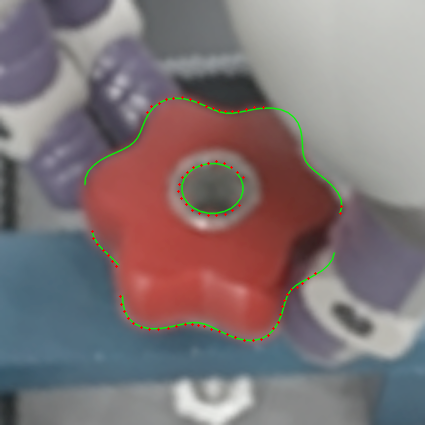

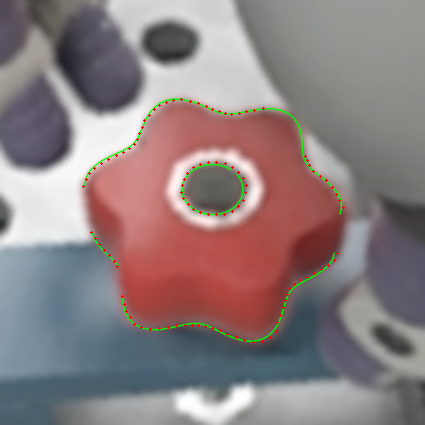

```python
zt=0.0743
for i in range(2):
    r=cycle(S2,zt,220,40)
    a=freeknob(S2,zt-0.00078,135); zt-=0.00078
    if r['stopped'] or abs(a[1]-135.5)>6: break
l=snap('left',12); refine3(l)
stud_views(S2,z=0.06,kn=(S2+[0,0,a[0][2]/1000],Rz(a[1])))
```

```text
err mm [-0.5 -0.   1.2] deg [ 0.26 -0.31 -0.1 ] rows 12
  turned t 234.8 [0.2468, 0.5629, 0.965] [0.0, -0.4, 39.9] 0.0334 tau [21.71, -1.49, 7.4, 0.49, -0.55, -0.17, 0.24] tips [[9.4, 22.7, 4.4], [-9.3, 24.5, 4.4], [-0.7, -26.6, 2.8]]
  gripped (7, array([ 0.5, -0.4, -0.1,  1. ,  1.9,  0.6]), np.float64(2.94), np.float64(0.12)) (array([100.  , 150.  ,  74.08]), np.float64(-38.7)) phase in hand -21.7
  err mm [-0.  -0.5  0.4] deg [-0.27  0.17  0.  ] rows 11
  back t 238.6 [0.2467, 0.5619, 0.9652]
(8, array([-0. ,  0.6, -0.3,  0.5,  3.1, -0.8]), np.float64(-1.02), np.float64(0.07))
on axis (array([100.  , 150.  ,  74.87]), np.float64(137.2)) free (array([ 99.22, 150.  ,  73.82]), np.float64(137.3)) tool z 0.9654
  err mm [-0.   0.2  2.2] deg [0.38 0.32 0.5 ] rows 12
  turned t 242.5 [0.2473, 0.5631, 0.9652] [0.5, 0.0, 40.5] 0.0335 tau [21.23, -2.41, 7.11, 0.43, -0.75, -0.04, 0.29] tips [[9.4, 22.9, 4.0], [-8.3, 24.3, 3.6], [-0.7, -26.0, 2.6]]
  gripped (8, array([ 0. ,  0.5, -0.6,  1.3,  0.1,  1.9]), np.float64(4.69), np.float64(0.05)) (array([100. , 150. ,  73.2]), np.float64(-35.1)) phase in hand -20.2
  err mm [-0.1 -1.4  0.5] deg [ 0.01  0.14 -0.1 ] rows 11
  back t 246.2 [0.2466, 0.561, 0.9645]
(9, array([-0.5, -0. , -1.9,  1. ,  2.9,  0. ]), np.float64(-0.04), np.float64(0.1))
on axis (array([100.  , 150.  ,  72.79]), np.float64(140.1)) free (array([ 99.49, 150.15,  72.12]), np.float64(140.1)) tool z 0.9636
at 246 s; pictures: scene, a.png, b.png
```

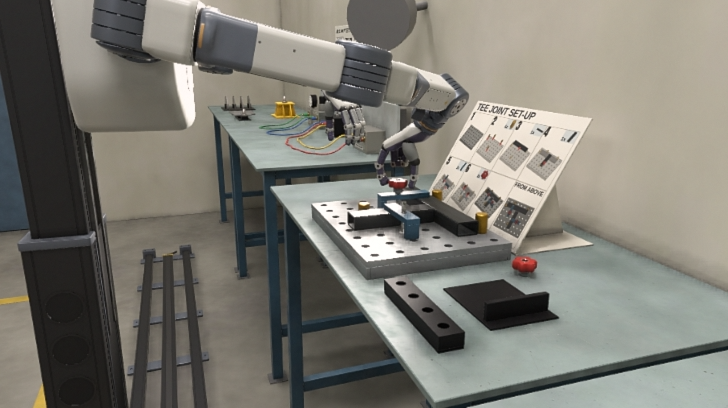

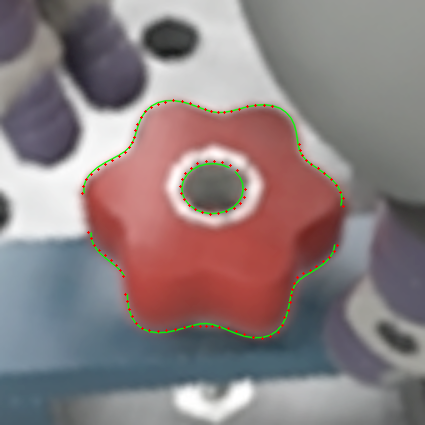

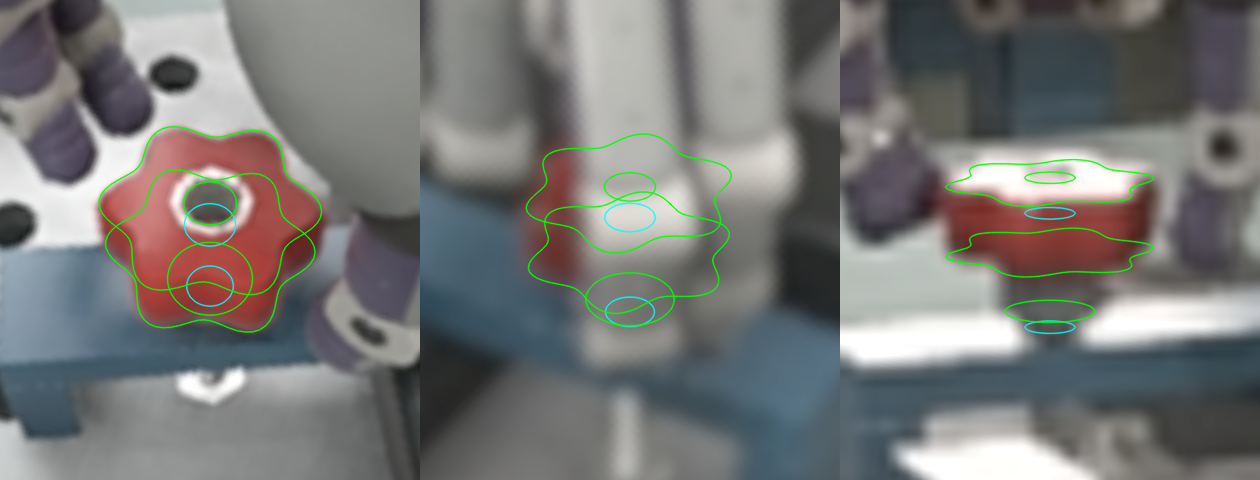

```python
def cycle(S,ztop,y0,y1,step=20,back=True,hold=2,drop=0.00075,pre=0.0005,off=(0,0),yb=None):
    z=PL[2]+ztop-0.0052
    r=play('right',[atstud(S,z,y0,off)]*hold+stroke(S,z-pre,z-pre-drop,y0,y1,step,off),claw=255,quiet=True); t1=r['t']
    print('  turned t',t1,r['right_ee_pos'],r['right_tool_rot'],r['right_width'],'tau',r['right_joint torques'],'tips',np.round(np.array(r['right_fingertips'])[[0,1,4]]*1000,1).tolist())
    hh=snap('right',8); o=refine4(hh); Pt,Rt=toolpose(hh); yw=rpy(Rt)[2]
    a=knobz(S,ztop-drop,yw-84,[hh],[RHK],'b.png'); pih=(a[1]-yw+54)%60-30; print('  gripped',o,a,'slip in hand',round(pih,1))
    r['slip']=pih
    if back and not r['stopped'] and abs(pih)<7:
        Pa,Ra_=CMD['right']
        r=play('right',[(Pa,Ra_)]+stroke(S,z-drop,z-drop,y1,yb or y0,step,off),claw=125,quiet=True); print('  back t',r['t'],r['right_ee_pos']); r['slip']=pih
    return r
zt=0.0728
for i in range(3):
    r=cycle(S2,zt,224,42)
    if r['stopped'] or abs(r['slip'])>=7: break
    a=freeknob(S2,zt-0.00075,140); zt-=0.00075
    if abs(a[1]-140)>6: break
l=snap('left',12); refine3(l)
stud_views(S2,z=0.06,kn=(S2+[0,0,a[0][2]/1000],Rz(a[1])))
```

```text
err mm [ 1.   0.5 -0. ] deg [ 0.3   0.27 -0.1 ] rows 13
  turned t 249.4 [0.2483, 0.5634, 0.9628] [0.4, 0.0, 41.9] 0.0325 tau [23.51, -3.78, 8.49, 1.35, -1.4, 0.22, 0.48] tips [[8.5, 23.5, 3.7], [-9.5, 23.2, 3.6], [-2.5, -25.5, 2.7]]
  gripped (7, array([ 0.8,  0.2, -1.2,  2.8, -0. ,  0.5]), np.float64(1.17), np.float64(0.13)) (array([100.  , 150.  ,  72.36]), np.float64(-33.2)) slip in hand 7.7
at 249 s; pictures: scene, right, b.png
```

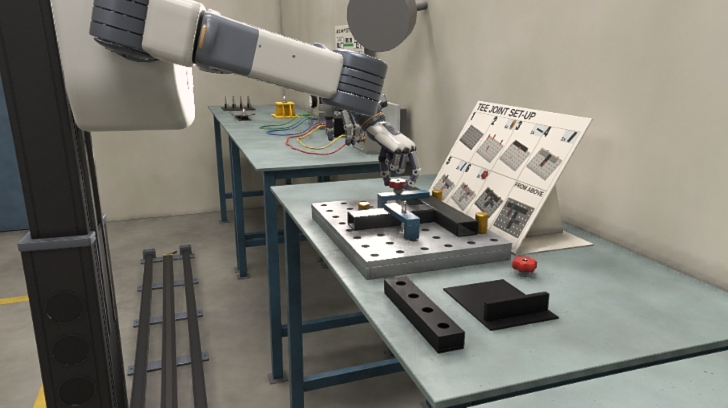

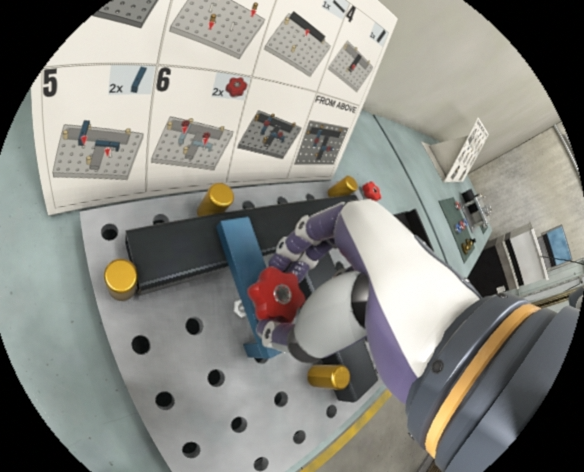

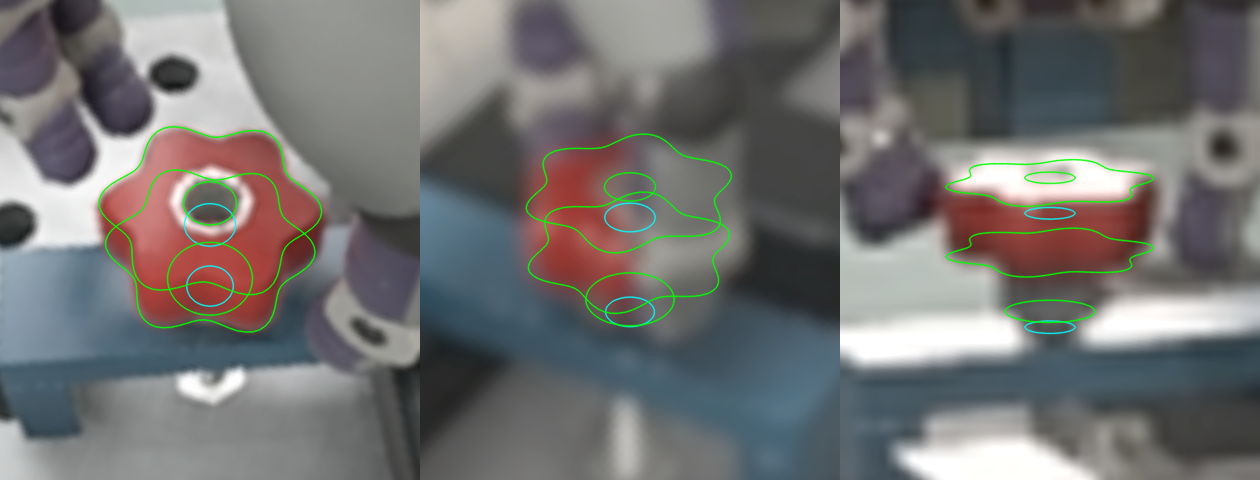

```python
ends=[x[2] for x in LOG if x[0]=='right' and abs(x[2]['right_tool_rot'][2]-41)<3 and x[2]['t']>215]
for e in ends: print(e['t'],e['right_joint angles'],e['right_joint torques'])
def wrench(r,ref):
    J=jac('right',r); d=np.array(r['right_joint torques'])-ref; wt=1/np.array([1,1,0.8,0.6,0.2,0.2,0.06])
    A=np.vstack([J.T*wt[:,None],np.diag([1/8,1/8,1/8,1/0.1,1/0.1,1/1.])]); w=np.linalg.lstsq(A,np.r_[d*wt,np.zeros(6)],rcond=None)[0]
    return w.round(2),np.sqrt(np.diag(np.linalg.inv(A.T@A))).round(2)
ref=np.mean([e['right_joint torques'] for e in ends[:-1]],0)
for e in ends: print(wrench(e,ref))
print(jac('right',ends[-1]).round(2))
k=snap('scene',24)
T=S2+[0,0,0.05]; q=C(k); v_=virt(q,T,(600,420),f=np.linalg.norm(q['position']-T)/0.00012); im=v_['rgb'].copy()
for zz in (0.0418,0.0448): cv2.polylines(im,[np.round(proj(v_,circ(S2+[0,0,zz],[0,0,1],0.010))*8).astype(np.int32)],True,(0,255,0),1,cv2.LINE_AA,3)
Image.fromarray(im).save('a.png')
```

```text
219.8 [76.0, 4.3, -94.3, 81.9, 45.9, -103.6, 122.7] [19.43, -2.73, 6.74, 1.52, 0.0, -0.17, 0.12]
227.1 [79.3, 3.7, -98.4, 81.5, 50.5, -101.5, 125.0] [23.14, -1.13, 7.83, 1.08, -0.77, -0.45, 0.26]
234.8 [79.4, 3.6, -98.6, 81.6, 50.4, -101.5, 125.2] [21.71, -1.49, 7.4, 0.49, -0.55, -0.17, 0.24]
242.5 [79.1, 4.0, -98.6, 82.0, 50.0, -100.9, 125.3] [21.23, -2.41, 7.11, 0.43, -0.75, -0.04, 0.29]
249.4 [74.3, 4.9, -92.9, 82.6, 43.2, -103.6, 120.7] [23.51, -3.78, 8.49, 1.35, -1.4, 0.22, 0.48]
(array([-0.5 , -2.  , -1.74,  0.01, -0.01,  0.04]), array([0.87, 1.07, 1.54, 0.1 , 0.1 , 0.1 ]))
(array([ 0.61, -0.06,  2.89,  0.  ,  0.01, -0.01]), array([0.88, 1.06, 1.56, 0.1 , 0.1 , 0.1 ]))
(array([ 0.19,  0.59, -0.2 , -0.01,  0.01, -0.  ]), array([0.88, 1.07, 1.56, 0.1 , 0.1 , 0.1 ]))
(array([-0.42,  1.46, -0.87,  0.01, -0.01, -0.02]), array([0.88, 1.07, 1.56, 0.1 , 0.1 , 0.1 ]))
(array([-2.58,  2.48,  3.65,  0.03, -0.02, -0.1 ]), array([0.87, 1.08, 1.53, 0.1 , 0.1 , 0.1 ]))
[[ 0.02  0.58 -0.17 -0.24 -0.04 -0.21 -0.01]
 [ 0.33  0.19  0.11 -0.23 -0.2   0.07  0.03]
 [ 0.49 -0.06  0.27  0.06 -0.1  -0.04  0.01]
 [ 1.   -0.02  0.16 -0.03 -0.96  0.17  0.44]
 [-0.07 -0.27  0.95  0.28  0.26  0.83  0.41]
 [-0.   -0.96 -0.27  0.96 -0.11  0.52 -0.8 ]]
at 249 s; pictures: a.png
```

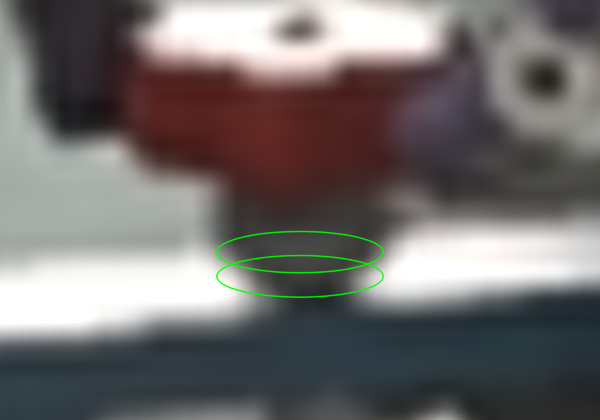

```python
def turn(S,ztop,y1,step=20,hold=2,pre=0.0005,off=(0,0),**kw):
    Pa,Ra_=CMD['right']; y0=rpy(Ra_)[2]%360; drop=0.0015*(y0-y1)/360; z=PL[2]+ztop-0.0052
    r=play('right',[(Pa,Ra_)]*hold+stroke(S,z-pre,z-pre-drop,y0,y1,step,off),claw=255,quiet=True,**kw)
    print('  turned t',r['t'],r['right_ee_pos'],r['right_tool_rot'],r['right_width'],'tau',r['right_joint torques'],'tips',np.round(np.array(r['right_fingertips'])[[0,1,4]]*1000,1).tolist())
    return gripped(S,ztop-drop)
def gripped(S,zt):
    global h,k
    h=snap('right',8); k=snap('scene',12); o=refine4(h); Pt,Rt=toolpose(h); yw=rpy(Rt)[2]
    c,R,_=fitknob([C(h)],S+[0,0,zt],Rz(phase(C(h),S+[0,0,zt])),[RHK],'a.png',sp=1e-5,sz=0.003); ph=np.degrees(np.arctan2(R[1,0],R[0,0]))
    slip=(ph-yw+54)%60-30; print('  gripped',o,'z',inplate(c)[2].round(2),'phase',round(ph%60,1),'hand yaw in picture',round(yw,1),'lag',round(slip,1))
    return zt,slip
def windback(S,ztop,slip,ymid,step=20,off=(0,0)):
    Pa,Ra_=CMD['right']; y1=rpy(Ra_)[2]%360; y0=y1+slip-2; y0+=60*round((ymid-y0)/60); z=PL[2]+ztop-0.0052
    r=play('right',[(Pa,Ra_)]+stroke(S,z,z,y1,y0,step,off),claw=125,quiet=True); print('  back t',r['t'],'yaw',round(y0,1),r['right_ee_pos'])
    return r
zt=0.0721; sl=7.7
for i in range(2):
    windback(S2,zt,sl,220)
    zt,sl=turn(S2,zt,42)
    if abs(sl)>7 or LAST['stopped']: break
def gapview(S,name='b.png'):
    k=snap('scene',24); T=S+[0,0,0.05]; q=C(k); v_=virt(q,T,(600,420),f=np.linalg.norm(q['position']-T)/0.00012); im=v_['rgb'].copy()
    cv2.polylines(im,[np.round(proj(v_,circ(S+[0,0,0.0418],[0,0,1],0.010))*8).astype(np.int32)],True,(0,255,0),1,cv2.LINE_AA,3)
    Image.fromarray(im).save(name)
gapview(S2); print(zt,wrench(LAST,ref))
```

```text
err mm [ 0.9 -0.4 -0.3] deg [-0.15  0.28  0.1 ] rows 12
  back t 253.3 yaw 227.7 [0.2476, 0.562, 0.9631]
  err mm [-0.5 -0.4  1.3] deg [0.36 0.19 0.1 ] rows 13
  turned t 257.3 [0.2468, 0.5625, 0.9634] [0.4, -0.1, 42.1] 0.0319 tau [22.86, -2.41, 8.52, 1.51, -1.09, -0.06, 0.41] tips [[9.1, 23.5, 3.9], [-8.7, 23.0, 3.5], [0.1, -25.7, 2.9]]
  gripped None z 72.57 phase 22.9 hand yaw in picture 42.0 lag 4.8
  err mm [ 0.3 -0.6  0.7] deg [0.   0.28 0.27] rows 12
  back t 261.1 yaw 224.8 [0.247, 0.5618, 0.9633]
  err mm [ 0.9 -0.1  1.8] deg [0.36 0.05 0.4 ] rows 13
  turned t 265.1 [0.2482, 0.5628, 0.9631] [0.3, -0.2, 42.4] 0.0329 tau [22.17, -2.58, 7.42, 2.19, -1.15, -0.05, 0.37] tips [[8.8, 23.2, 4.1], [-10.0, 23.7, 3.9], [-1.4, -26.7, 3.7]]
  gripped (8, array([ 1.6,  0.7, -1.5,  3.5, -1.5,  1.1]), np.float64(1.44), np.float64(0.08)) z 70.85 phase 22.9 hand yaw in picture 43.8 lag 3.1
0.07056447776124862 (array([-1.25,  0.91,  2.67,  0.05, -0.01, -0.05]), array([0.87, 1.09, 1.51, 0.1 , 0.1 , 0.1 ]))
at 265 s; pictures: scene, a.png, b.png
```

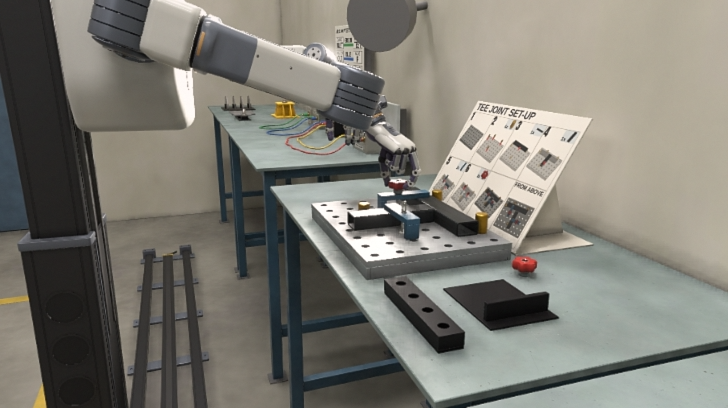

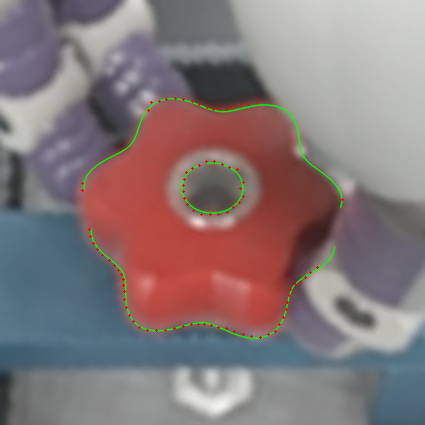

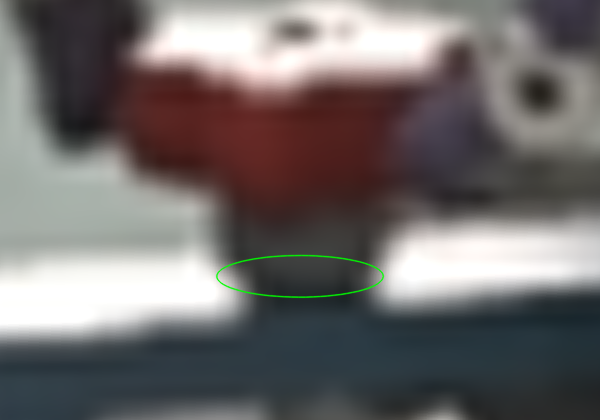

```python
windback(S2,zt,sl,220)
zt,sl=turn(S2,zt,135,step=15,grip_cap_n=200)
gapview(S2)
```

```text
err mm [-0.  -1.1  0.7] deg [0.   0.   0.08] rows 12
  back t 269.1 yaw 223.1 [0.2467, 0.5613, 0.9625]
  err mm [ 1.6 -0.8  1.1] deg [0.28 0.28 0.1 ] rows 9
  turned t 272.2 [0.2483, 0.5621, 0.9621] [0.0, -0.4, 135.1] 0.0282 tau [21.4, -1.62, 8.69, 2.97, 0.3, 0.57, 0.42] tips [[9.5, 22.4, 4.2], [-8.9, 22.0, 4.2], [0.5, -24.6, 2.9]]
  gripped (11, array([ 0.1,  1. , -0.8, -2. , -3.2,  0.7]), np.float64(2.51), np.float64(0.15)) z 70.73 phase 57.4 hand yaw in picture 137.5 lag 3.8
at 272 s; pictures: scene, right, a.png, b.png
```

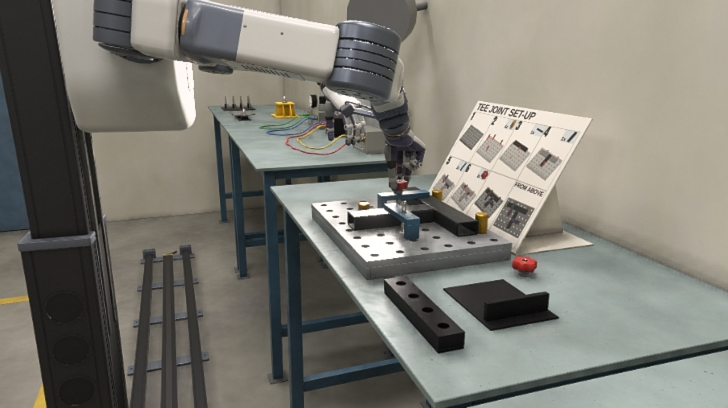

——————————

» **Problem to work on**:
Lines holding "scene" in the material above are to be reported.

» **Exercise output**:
at 246 s; pictures: scene, a.png, b.png
at 249 s; pictures: scene, right, b.png
k=snap('scene',24)
    h=snap('right',8); k=snap('scene',12); o=refine4(h); Pt,Rt=toolpose(h); yw=rpy(Rt)[2]
    k=snap('scene',24); T=S+[0,0,0.05]; q=C(k); v_=virt(q,T,(600,420),f=np.linalg.norm(q['position']-T)/0.00012); im=v_['rgb'].copy()
at 265 s; pictures: scene, a.png, b.png
at 272 s; pictures: scene, right, a.png, b.png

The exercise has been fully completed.